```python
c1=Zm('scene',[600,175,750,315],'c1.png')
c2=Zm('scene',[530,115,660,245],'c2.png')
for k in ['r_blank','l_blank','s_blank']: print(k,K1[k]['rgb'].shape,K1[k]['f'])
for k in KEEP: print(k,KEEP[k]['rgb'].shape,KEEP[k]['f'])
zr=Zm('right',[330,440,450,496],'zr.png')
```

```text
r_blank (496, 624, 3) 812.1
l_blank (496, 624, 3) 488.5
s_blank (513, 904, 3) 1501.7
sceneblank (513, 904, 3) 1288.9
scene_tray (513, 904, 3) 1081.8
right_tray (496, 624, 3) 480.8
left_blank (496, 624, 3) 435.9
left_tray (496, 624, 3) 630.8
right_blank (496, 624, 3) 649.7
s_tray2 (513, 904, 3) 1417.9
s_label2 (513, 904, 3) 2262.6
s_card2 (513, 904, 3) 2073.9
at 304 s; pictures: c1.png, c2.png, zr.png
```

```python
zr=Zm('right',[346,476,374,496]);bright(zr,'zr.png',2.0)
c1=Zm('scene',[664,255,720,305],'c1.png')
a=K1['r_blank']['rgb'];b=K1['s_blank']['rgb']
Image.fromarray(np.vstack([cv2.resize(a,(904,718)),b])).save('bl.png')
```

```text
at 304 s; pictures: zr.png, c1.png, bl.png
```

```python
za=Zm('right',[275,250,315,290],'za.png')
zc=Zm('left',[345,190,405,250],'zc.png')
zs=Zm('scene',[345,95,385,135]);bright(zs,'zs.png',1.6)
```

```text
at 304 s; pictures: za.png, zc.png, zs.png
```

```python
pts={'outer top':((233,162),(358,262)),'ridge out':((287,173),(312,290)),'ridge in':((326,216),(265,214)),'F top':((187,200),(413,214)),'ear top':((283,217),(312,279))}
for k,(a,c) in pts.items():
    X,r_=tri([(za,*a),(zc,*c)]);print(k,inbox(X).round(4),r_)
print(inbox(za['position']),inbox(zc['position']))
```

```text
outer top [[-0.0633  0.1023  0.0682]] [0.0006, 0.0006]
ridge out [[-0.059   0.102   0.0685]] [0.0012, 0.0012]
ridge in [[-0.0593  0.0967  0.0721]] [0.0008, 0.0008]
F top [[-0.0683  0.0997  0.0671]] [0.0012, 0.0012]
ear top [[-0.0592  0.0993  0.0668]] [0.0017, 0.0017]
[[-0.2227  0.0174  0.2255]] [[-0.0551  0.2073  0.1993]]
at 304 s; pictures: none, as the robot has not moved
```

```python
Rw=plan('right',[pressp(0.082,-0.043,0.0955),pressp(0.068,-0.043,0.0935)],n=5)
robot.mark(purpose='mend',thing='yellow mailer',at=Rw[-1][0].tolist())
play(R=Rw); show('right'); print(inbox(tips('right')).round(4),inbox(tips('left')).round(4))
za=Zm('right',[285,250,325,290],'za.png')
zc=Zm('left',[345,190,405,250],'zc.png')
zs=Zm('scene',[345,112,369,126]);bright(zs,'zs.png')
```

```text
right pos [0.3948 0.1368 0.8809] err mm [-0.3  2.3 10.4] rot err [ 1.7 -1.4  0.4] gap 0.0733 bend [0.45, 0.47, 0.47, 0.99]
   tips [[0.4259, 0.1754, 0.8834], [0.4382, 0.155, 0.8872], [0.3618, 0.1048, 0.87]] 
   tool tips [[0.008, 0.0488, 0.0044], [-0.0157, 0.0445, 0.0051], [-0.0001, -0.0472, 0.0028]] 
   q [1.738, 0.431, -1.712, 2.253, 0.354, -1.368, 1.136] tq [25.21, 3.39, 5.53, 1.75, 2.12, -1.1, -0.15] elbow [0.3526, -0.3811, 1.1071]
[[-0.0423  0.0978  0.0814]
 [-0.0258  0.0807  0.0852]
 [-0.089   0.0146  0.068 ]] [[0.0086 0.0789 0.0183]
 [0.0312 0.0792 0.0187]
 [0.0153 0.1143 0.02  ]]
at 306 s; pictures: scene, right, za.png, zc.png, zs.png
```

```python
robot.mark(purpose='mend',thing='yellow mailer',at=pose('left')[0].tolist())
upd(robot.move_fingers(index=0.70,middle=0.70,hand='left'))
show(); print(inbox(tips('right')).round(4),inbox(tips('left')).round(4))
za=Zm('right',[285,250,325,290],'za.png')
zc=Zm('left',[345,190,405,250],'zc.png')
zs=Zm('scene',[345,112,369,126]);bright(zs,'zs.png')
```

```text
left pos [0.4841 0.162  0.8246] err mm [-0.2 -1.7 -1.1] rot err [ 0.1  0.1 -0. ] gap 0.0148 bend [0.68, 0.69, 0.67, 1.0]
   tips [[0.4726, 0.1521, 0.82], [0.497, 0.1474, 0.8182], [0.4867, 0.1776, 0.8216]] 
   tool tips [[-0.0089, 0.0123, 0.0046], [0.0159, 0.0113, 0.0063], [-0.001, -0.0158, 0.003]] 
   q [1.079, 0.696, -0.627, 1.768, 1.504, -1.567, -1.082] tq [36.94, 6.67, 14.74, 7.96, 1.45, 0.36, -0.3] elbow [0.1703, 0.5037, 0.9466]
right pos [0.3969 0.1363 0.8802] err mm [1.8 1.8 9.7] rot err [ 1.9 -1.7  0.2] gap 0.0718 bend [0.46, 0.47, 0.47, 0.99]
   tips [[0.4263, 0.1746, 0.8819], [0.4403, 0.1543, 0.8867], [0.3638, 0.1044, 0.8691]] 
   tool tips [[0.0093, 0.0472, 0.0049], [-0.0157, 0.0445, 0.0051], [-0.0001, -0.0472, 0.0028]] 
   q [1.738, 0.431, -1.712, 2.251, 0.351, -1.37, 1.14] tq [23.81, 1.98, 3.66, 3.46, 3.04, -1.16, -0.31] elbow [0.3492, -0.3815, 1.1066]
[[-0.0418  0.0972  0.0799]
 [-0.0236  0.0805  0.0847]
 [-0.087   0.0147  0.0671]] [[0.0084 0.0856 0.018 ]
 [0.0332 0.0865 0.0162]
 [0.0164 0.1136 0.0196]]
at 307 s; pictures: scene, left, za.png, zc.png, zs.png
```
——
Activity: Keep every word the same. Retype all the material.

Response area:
```python
c1=Zm('scene',[600,175,750,315],'c1.png')
c2=Zm('scene',[530,115,660,245],'c2.png')
for k in ['r_blank','l_blank','s_blank']: print(k,K1[k]['rgb'].shape,K1[k]['f'])
for k in KEEP: print(k,KEEP[k]['rgb'].shape,KEEP[k]['f'])
zr=Zm('right',[330,440,450,496],'zr.png')
```

```text
r_blank (496, 624, 3) 812.1
l_blank (496, 624, 3) 488.5
s_blank (513, 904, 3) 1501.7
sceneblank (513, 904, 3) 1288.9
scene_tray (513, 904, 3) 1081.8
right_tray (496, 624, 3) 480.8
left_blank (496, 624, 3) 435.9
left_tray (496, 624, 3) 630.8
right_blank (496, 624, 3) 649.7
s_tray2 (513, 904, 3) 1417.9
s_label2 (513, 904, 3) 2262.6
s_card2 (513, 904, 3) 2073.9
at 304 s; pictures: c1.png, c2.png, zr.png
```

```python
zr=Zm('right',[346,476,374,496]);bright(zr,'zr.png',2.0)
c1=Zm('scene',[664,255,720,305],'c1.png')
a=K1['r_blank']['rgb'];b=K1['s_blank']['rgb']
Image.fromarray(np.vstack([cv2.resize(a,(904,718)),b])).save('bl.png')
```

```text
at 304 s; pictures: zr.png, c1.png, bl.png
```

```python
za=Zm('right',[275,250,315,290],'za.png')
zc=Zm('left',[345,190,405,250],'zc.png')
zs=Zm('scene',[345,95,385,135]);bright(zs,'zs.png',1.6)
```

```text
at 304 s; pictures: za.png, zc.png, zs.png
```

```python
pts={'outer top':((233,162),(358,262)),'ridge out':((287,173),(312,290)),'ridge in':((326,216),(265,214)),'F top':((187,200),(413,214)),'ear top':((283,217),(312,279))}
for k,(a,c) in pts.items():
    X,r_=tri([(za,*a),(zc,*c)]);print(k,inbox(X).round(4),r_)
print(inbox(za['position']),inbox(zc['position']))
```

```text
outer top [[-0.0633  0.1023  0.0682]] [0.0006, 0.0006]
ridge out [[-0.059   0.102   0.0685]] [0.0012, 0.0012]
ridge in [[-0.0593  0.0967  0.0721]] [0.0008, 0.0008]
F top [[-0.0683  0.0997  0.0671]] [0.0012, 0.0012]
ear top [[-0.0592  0.0993  0.0668]] [0.0017, 0.0017]
[[-0.2227  0.0174  0.2255]] [[-0.0551  0.2073  0.1993]]
at 304 s; pictures: none, as the robot has not moved
```

```python
Rw=plan('right',[pressp(0.082,-0.043,0.0955),pressp(0.068,-0.043,0.0935)],n=5)
robot.mark(purpose='mend',thing='yellow mailer',at=Rw[-1][0].tolist())
play(R=Rw); show('right'); print(inbox(tips('right')).round(4),inbox(tips('left')).round(4))
za=Zm('right',[285,250,325,290],'za.png')
zc=Zm('left',[345,190,405,250],'zc.png')
zs=Zm('scene',[345,112,369,126]);bright(zs,'zs.png')
```

```text
right pos [0.3948 0.1368 0.8809] err mm [-0.3  2.3 10.4] rot err [ 1.7 -1.4  0.4] gap 0.0733 bend [0.45, 0.47, 0.47, 0.99]
   tips [[0.4259, 0.1754, 0.8834], [0.4382, 0.155, 0.8872], [0.3618, 0.1048, 0.87]] 
   tool tips [[0.008, 0.0488, 0.0044], [-0.0157, 0.0445, 0.0051], [-0.0001, -0.0472, 0.0028]] 
   q [1.738, 0.431, -1.712, 2.253, 0.354, -1.368, 1.136] tq [25.21, 3.39, 5.53, 1.75, 2.12, -1.1, -0.15] elbow [0.3526, -0.3811, 1.1071]
[[-0.0423  0.0978  0.0814]
 [-0.0258  0.0807  0.0852]
 [-0.089   0.0146  0.068 ]] [[0.0086 0.0789 0.0183]
 [0.0312 0.0792 0.0187]
 [0.0153 0.1143 0.02  ]]
at 306 s; pictures: scene, right, za.png, zc.png, zs.png
```

```python
robot.mark(purpose='mend',thing='yellow mailer',at=pose('left')[0].tolist())
upd(robot.move_fingers(index=0.70,middle=0.70,hand='left'))
show(); print(inbox(tips('right')).round(4),inbox(tips('left')).round(4))
za=Zm('right',[285,250,325,290],'za.png')
zc=Zm('left',[345,190,405,250],'zc.png')
zs=Zm('scene',[345,112,369,126]);bright(zs,'zs.png')
```

```text
left pos [0.4841 0.162  0.8246] err mm [-0.2 -1.7 -1.1] rot err [ 0.1  0.1 -0. ] gap 0.0148 bend [0.68, 0.69, 0.67, 1.0]
   tips [[0.4726, 0.1521, 0.82], [0.497, 0.1474, 0.8182], [0.4867, 0.1776, 0.8216]] 
   tool tips [[-0.0089, 0.0123, 0.0046], [0.0159, 0.0113, 0.0063], [-0.001, -0.0158, 0.003]] 
   q [1.079, 0.696, -0.627, 1.768, 1.504, -1.567, -1.082] tq [36.94, 6.67, 14.74, 7.96, 1.45, 0.36, -0.3] elbow [0.1703, 0.5037, 0.9466]
right pos [0.3969 0.1363 0.8802] err mm [1.8 1.8 9.7] rot err [ 1.9 -1.7  0.2] gap 0.0718 bend [0.46, 0.47, 0.47, 0.99]
   tips [[0.4263, 0.1746, 0.8819], [0.4403, 0.1543, 0.8867], [0.3638, 0.1044, 0.8691]] 
   tool tips [[0.0093, 0.0472, 0.0049], [-0.0157, 0.0445, 0.0051], [-0.0001, -0.0472, 0.0028]] 
   q [1.738, 0.431, -1.712, 2.251, 0.351, -1.37, 1.14] tq [23.81, 1.98, 3.66, 3.46, 3.04, -1.16, -0.31] elbow [0.3492, -0.3815, 1.1066]
[[-0.0418  0.0972  0.0799]
 [-0.0236  0.0805  0.0847]
 [-0.087   0.0147  0.0671]] [[0.0084 0.0856 0.018 ]
 [0.0332 0.0865 0.0162]
 [0.0164 0.1136 0.0196]]
at 307 s; pictures: scene, left, za.png, zc.png, zs.png
```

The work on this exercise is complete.